Глядя на разные споры, разгоревшиеся в последнее время, вспомнила поучительный эпизод из истории белой эмиграции. 

Как известно, во время ВМВ эмиграция раскололась: одни поддержали СССР, другие Германию, третьи предпочли отсидеться в стороне. Каждая из этих трех больших позиций тоже разделялась внутри себя; везде встречались и радикальные сценарии уровня "сотрудничать с советской разведкой" / "работать переводчиком в Вермахте" / "уехать в Австралию". 

Но вот война закончилась, и первая группа – поддержавшие СССР – оказались перед проблемой: а во что теперь эту поддержку трансформировать? 
Деникин, например, говорил, что желание военной победы СССР это одно, а примирение с большевистским правительством – совсем другое ("защита России + борьба с большевизмом," да)

Но далеко не все рассуждали как Деникин. Весной 1945 в Париже группа видных эмигрантов пришла на прием в советское посольство. Это был обычный прием, с фуршетом и тостами, – но он вызвал невероятное негодование, почти историку среди эмигрантов по всему миру. 

(Набоков, например, написал открытое письмо, где ругался последними словами).

Откуда такая реакция? Во-первых, сам по себе визит лидеров эмиграции в советское посольство выглядел как акт признания большевистского правительства. 

Во-вторых, важно было, кто именно явился на прием – а среди них был сам Василий Маклаков. Маклаков! "Присяжный защитник" эмиграции, тот, кто с 1920 г. боролся за интересы эмигрантов, отстаивал их перед разными правительствами и международным сообществом, занимался документами, визами, деньгами, школами. 
(Напомните мне написать про деньги эмиграции, это очень интересная тема). 

До революции Маклаков работал адвокатом, и, например, успешно отбил обвиняемого по знаменитому антисемитскому "делу Бейлиса". 

И вот такой человек, общепризнанный авторитет с безупречной репутаций – и на завтраке "а ля фуршет" в советском посольстве. 

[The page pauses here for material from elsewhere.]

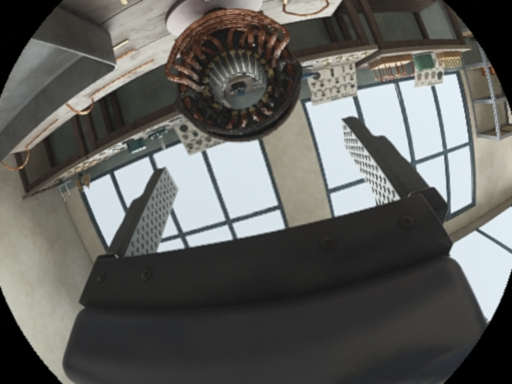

Другие лидеры эмиграции – в частности, писатель Марк Алданов – потребовали у Маклакова объяснений. Тот сослался на довольно понятные весной 1945 эмоциональные соображения: что тем, кто не пережил оккупацию лично, тяжело понять, откуда выросла симпатия к СССР, что те, кто "не переживал с нами поведения наших русских германофилов, холопства перед Гитлером и Германией, антисемитских воплей, которых мы в старой России не слыхивали", чрезмерно увлеклись радикализмом, и что СССР изменился во время войны и будет меняться дальше. 

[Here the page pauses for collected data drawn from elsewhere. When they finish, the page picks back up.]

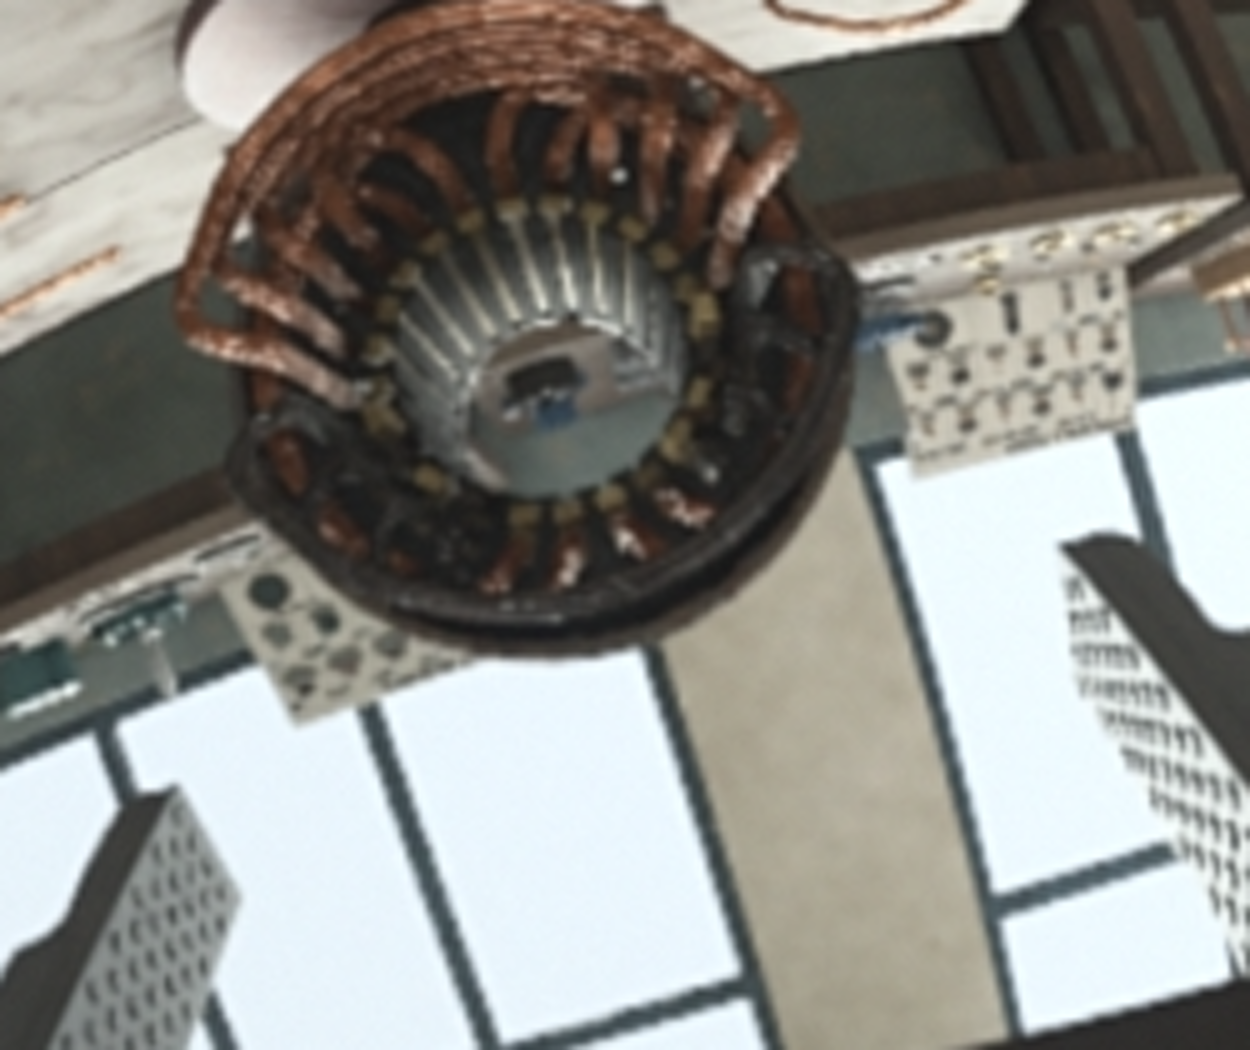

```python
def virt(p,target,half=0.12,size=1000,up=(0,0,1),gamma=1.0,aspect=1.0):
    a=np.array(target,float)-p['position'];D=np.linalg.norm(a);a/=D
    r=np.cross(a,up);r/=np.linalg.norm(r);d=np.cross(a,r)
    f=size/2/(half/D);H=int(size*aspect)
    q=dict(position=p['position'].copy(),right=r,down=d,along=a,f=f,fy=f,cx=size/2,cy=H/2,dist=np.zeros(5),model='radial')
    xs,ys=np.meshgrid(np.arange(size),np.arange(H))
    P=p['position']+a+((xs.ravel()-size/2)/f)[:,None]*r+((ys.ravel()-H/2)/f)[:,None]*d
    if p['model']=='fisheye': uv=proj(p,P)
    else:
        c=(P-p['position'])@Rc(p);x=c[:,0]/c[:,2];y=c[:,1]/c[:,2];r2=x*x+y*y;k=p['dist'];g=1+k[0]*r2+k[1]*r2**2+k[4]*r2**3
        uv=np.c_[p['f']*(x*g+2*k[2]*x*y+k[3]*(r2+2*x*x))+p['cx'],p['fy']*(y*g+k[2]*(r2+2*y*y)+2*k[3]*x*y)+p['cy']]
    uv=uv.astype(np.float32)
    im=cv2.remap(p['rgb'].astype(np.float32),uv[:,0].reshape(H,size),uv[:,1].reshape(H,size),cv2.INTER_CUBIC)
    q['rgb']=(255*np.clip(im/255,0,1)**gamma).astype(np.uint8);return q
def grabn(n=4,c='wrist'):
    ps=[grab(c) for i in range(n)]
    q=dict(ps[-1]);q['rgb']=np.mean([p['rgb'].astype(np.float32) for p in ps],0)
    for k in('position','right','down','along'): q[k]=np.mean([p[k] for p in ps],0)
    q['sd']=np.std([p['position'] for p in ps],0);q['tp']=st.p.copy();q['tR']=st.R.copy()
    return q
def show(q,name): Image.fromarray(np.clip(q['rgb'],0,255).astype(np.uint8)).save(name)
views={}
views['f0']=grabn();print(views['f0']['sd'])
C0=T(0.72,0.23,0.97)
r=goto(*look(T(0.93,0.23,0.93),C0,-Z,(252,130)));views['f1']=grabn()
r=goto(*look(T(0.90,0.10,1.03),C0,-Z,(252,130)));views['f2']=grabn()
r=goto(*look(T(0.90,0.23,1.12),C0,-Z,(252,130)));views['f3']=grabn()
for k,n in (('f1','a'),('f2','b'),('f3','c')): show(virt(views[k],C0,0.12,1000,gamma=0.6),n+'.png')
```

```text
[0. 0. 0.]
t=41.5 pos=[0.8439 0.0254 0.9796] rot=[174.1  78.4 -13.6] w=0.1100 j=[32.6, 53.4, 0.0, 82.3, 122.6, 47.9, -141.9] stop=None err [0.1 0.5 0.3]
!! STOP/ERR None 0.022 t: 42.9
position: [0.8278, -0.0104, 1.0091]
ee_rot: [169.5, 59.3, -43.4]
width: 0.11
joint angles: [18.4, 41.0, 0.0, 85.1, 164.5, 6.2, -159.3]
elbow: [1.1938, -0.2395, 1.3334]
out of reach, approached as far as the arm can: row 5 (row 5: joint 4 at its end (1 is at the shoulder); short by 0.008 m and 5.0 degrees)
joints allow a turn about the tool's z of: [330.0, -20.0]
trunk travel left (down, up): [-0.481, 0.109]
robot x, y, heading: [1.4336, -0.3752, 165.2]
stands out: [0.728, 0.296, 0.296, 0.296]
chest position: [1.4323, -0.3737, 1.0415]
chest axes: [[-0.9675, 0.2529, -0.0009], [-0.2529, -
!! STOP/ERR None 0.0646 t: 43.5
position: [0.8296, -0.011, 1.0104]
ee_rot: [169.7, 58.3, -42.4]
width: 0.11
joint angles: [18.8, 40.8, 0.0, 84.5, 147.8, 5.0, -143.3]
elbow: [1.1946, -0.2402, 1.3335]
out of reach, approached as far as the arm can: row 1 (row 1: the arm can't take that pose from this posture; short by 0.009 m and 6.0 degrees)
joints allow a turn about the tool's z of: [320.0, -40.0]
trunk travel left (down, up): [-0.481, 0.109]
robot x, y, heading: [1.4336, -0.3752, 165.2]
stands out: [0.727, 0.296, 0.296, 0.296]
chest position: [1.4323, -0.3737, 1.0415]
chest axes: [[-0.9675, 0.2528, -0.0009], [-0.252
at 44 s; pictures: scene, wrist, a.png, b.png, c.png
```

Однако прошло еще несколько месяцев, и Маклаков публично свое мнение изменил. 
Во-первых, стало известно, как арестовывают и сажают белоэмигратов, оказавшихся в руках Красной армии. Во-вторых, стало понятно, что сталинский режим и не думает смягчаться, а, наоборот, после войны спешно закручивает гайки.

Увидев все это, Маклаков выступил и обозначил, наконец, в чем проблема. Явившись в советское посольство, эмиграция показала, что готова к компромиссу – впервые с 1920 года. Что она готова примириться с новой реальностью, если советское правительство сумеет измениться и уступить, хотя бы в базовых и очевидных после ВМВ вещах (Маклаков в первую очередь пишет о соблюдении прав человека).

Однако теперь стало понятно, что советское правительство готово только к одному формату отношений: к безоговорочной капитуляции. Когда эмиграция придет, примет советский режим целиком и полностью, откажется от всех своих принципов – тогда их милостиво наделят советскими паспортами. 

И вот компромисс для Маклакова был приемлем, а капитуляция – нет.

После этого заявления советское правительство резко к Маклакову охладело, а в эмигрантском сообществе инцидент посчитали исчерпанным.

К чему я это? К тому, что переговоры между далекими друг от друга сторонами часто идут по линиям "компромисс или капитуляция", и всегда полезно понимать, чего же именно от вас ждут.